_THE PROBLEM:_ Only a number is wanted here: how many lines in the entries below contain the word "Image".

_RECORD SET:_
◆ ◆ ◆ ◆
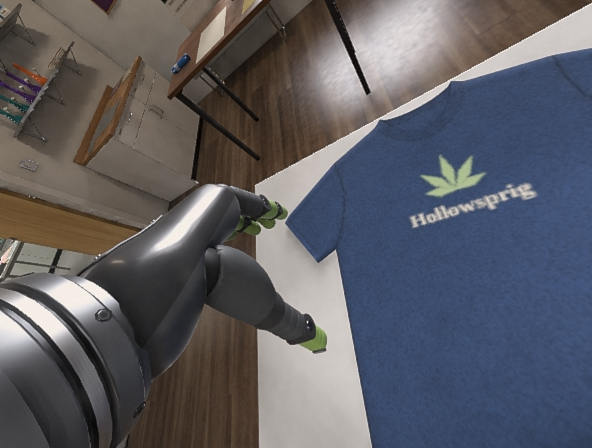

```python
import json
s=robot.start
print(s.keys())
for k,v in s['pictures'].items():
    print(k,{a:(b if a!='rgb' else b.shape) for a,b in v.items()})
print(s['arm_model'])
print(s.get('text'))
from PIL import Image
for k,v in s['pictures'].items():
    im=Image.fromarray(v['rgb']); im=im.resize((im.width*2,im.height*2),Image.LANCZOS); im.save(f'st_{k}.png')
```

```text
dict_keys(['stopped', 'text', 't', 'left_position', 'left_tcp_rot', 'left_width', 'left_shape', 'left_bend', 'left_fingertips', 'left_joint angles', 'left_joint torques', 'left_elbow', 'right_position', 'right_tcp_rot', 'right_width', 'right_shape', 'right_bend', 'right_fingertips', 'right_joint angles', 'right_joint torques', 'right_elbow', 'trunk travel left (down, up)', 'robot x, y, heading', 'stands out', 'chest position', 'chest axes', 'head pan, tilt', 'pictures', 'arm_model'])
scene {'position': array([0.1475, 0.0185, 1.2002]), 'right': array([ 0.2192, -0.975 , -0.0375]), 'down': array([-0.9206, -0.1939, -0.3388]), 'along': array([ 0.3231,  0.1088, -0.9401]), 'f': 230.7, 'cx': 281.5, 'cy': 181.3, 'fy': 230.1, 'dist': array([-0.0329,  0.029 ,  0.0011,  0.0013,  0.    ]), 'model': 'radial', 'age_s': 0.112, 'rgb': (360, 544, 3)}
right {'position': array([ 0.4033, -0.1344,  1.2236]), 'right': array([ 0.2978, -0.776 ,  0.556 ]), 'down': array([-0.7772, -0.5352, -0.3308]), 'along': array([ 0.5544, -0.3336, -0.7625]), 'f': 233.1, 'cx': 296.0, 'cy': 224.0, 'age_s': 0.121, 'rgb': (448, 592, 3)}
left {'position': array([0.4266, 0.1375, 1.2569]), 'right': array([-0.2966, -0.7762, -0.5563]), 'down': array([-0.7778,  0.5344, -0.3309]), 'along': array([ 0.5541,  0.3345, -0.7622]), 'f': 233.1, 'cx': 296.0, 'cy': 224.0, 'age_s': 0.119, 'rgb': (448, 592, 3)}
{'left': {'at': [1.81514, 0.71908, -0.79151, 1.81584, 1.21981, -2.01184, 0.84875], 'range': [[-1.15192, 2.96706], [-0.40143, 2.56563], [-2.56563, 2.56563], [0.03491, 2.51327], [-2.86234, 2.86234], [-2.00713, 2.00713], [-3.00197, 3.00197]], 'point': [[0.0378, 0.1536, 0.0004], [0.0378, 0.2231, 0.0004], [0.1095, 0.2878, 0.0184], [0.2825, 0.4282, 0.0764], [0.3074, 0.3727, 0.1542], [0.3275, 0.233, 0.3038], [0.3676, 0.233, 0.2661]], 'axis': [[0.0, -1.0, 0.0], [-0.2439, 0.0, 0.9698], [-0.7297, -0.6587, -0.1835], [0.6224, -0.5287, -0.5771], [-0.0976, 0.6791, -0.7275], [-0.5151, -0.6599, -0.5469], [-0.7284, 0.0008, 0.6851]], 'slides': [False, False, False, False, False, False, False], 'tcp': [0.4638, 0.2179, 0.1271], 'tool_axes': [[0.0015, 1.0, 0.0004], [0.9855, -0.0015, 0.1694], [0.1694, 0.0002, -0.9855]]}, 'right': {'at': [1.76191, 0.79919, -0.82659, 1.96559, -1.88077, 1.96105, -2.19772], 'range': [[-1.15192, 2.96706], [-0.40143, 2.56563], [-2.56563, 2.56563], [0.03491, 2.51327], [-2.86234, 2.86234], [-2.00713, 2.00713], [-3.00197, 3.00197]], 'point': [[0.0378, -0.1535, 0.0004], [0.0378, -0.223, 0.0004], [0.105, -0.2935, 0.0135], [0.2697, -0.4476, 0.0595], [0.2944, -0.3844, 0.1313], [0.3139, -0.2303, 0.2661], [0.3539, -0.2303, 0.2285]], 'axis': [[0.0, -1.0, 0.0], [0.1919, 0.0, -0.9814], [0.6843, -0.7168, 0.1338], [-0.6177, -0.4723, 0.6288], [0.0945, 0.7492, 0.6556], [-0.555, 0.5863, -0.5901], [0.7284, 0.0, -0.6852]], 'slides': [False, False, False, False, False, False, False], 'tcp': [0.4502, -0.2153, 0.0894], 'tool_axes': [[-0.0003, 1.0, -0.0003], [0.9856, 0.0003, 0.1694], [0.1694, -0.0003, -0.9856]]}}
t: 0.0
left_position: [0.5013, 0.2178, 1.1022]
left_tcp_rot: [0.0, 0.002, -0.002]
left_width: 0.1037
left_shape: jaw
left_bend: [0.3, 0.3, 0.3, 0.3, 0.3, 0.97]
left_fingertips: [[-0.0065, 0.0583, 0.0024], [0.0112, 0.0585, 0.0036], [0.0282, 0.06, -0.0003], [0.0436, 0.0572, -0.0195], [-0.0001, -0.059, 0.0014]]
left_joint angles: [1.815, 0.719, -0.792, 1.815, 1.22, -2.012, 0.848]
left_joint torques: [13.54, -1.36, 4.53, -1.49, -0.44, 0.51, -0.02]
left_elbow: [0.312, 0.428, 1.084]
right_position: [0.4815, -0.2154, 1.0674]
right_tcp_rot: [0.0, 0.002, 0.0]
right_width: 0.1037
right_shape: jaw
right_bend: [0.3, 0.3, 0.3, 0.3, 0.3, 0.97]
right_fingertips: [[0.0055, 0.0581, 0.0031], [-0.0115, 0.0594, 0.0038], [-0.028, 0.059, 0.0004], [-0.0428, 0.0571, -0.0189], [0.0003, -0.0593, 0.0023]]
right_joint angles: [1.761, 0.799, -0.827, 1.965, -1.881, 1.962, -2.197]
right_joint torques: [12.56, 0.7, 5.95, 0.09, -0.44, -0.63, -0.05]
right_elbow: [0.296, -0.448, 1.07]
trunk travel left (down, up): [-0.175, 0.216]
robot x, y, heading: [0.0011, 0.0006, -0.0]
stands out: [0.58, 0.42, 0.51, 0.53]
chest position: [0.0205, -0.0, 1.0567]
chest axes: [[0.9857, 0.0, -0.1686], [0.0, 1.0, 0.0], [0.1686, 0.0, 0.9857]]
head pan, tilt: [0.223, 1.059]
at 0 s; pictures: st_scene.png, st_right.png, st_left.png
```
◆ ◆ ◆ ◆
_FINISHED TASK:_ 2